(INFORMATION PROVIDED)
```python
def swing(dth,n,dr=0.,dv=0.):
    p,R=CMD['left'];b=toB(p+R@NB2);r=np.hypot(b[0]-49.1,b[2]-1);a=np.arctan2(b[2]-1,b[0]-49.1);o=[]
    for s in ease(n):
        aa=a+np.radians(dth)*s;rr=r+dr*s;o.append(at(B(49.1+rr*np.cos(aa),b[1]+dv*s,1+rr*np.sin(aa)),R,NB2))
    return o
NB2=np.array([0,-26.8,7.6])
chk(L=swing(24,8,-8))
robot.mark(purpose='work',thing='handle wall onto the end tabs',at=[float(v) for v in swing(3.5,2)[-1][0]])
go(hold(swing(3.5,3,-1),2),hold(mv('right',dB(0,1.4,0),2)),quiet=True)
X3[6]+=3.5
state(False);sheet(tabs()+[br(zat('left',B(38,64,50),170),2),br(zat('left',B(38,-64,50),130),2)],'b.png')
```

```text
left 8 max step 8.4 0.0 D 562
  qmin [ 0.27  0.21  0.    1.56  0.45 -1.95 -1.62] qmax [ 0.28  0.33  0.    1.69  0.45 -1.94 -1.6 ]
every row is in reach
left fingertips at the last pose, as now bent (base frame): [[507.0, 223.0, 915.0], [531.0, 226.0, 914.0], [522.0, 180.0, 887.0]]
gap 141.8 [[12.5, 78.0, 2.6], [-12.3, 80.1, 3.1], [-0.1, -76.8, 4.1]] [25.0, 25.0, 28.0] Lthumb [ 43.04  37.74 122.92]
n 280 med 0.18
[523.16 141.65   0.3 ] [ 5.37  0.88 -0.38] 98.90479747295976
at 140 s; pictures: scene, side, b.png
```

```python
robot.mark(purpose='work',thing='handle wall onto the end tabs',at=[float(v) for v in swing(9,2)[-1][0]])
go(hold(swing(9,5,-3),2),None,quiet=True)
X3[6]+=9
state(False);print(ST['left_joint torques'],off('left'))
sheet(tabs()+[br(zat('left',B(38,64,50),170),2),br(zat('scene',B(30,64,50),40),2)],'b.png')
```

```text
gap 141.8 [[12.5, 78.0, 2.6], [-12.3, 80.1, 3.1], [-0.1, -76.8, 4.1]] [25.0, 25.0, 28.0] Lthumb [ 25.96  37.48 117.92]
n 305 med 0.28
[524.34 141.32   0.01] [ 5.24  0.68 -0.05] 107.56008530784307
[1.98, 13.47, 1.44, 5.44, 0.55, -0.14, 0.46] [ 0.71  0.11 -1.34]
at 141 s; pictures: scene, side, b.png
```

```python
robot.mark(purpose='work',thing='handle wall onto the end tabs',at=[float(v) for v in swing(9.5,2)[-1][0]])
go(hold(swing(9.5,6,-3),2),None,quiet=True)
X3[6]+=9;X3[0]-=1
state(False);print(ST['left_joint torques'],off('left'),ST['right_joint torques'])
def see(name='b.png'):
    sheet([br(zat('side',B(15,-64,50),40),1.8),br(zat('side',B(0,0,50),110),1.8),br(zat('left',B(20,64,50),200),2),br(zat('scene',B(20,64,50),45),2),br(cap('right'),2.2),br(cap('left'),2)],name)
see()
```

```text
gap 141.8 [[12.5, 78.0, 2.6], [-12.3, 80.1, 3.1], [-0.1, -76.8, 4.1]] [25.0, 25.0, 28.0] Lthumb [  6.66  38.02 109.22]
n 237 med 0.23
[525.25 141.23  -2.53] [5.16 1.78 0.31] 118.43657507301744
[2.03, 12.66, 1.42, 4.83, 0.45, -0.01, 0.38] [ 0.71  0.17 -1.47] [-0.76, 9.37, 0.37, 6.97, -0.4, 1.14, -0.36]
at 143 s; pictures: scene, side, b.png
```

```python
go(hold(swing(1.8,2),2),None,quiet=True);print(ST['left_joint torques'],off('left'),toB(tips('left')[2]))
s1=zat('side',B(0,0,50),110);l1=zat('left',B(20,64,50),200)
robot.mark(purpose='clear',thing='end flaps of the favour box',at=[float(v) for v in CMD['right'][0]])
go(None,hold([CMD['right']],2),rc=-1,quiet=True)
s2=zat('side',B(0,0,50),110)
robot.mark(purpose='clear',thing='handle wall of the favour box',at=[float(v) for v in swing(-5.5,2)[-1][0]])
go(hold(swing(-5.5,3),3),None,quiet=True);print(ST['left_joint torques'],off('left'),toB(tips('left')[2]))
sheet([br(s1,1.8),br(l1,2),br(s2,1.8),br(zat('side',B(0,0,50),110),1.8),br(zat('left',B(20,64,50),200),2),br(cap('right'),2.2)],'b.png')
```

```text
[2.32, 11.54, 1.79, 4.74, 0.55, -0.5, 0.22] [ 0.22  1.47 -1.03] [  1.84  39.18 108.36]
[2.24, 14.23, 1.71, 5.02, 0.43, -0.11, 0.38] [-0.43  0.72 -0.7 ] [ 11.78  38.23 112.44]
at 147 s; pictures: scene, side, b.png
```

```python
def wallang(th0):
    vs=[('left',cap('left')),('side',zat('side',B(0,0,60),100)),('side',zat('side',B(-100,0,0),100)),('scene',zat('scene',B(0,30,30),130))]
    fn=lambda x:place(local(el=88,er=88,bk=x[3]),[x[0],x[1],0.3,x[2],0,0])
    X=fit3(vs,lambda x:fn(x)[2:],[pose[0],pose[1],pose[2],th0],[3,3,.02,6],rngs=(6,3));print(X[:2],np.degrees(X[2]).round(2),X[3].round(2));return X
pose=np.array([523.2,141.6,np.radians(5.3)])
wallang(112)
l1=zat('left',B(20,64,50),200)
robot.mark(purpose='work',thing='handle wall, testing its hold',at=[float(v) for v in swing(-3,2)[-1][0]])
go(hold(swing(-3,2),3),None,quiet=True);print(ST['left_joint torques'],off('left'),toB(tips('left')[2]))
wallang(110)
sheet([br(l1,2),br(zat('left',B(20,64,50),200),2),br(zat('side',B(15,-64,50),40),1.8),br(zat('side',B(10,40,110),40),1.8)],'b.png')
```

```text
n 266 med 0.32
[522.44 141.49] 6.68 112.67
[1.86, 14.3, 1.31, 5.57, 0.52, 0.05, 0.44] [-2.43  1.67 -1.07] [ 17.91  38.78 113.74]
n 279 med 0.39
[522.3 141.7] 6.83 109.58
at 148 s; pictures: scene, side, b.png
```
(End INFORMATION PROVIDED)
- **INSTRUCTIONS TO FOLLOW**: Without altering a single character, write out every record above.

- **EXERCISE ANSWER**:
```python
def swing(dth,n,dr=0.,dv=0.):
    p,R=CMD['left'];b=toB(p+R@NB2);r=np.hypot(b[0]-49.1,b[2]-1);a=np.arctan2(b[2]-1,b[0]-49.1);o=[]
    for s in ease(n):
        aa=a+np.radians(dth)*s;rr=r+dr*s;o.append(at(B(49.1+rr*np.cos(aa),b[1]+dv*s,1+rr*np.sin(aa)),R,NB2))
    return o
NB2=np.array([0,-26.8,7.6])
chk(L=swing(24,8,-8))
robot.mark(purpose='work',thing='handle wall onto the end tabs',at=[float(v) for v in swing(3.5,2)[-1][0]])
go(hold(swing(3.5,3,-1),2),hold(mv('right',dB(0,1.4,0),2)),quiet=True)
X3[6]+=3.5
state(False);sheet(tabs()+[br(zat('left',B(38,64,50),170),2),br(zat('left',B(38,-64,50),130),2)],'b.png')
```

```text
left 8 max step 8.4 0.0 D 562
  qmin [ 0.27  0.21  0.    1.56  0.45 -1.95 -1.62] qmax [ 0.28  0.33  0.    1.69  0.45 -1.94 -1.6 ]
every row is in reach
left fingertips at the last pose, as now bent (base frame): [[507.0, 223.0, 915.0], [531.0, 226.0, 914.0], [522.0, 180.0, 887.0]]
gap 141.8 [[12.5, 78.0, 2.6], [-12.3, 80.1, 3.1], [-0.1, -76.8, 4.1]] [25.0, 25.0, 28.0] Lthumb [ 43.04  37.74 122.92]
n 280 med 0.18
[523.16 141.65   0.3 ] [ 5.37  0.88 -0.38] 98.90479747295976
at 140 s; pictures: scene, side, b.png
```

```python
robot.mark(purpose='work',thing='handle wall onto the end tabs',at=[float(v) for v in swing(9,2)[-1][0]])
go(hold(swing(9,5,-3),2),None,quiet=True)
X3[6]+=9
state(False);print(ST['left_joint torques'],off('left'))
sheet(tabs()+[br(zat('left',B(38,64,50),170),2),br(zat('scene',B(30,64,50),40),2)],'b.png')
```

```text
gap 141.8 [[12.5, 78.0, 2.6], [-12.3, 80.1, 3.1], [-0.1, -76.8, 4.1]] [25.0, 25.0, 28.0] Lthumb [ 25.96  37.48 117.92]
n 305 med 0.28
[524.34 141.32   0.01] [ 5.24  0.68 -0.05] 107.56008530784307
[1.98, 13.47, 1.44, 5.44, 0.55, -0.14, 0.46] [ 0.71  0.11 -1.34]
at 141 s; pictures: scene, side, b.png
```

```python
robot.mark(purpose='work',thing='handle wall onto the end tabs',at=[float(v) for v in swing(9.5,2)[-1][0]])
go(hold(swing(9.5,6,-3),2),None,quiet=True)
X3[6]+=9;X3[0]-=1
state(False);print(ST['left_joint torques'],off('left'),ST['right_joint torques'])
def see(name='b.png'):
    sheet([br(zat('side',B(15,-64,50),40),1.8),br(zat('side',B(0,0,50),110),1.8),br(zat('left',B(20,64,50),200),2),br(zat('scene',B(20,64,50),45),2),br(cap('right'),2.2),br(cap('left'),2)],name)
see()
```

```text
gap 141.8 [[12.5, 78.0, 2.6], [-12.3, 80.1, 3.1], [-0.1, -76.8, 4.1]] [25.0, 25.0, 28.0] Lthumb [  6.66  38.02 109.22]
n 237 med 0.23
[525.25 141.23  -2.53] [5.16 1.78 0.31] 118.43657507301744
[2.03, 12.66, 1.42, 4.83, 0.45, -0.01, 0.38] [ 0.71  0.17 -1.47] [-0.76, 9.37, 0.37, 6.97, -0.4, 1.14, -0.36]
at 143 s; pictures: scene, side, b.png
```

```python
go(hold(swing(1.8,2),2),None,quiet=True);print(ST['left_joint torques'],off('left'),toB(tips('left')[2]))
s1=zat('side',B(0,0,50),110);l1=zat('left',B(20,64,50),200)
robot.mark(purpose='clear',thing='end flaps of the favour box',at=[float(v) for v in CMD['right'][0]])
go(None,hold([CMD['right']],2),rc=-1,quiet=True)
s2=zat('side',B(0,0,50),110)
robot.mark(purpose='clear',thing='handle wall of the favour box',at=[float(v) for v in swing(-5.5,2)[-1][0]])
go(hold(swing(-5.5,3),3),None,quiet=True);print(ST['left_joint torques'],off('left'),toB(tips('left')[2]))
sheet([br(s1,1.8),br(l1,2),br(s2,1.8),br(zat('side',B(0,0,50),110),1.8),br(zat('left',B(20,64,50),200),2),br(cap('right'),2.2)],'b.png')
```

```text
[2.32, 11.54, 1.79, 4.74, 0.55, -0.5, 0.22] [ 0.22  1.47 -1.03] [  1.84  39.18 108.36]
[2.24, 14.23, 1.71, 5.02, 0.43, -0.11, 0.38] [-0.43  0.72 -0.7 ] [ 11.78  38.23 112.44]
at 147 s; pictures: scene, side, b.png
```

```python
def wallang(th0):
    vs=[('left',cap('left')),('side',zat('side',B(0,0,60),100)),('side',zat('side',B(-100,0,0),100)),('scene',zat('scene',B(0,30,30),130))]
    fn=lambda x:place(local(el=88,er=88,bk=x[3]),[x[0],x[1],0.3,x[2],0,0])
    X=fit3(vs,lambda x:fn(x)[2:],[pose[0],pose[1],pose[2],th0],[3,3,.02,6],rngs=(6,3));print(X[:2],np.degrees(X[2]).round(2),X[3].round(2));return X
pose=np.array([523.2,141.6,np.radians(5.3)])
wallang(112)
l1=zat('left',B(20,64,50),200)
robot.mark(purpose='work',thing='handle wall, testing its hold',at=[float(v) for v in swing(-3,2)[-1][0]])
go(hold(swing(-3,2),3),None,quiet=True);print(ST['left_joint torques'],off('left'),toB(tips('left')[2]))
wallang(110)
sheet([br(l1,2),br(zat('left',B(20,64,50),200),2),br(zat('side',B(15,-64,50),40),1.8),br(zat('side',B(10,40,110),40),1.8)],'b.png')
```

```text
n 266 med 0.32
[522.44 141.49] 6.68 112.67
[1.86, 14.3, 1.31, 5.57, 0.52, 0.05, 0.44] [-2.43  1.67 -1.07] [ 17.91  38.78 113.74]
n 279 med 0.39
[522.3 141.7] 6.83 109.58
at 148 s; pictures: scene, side, b.png
```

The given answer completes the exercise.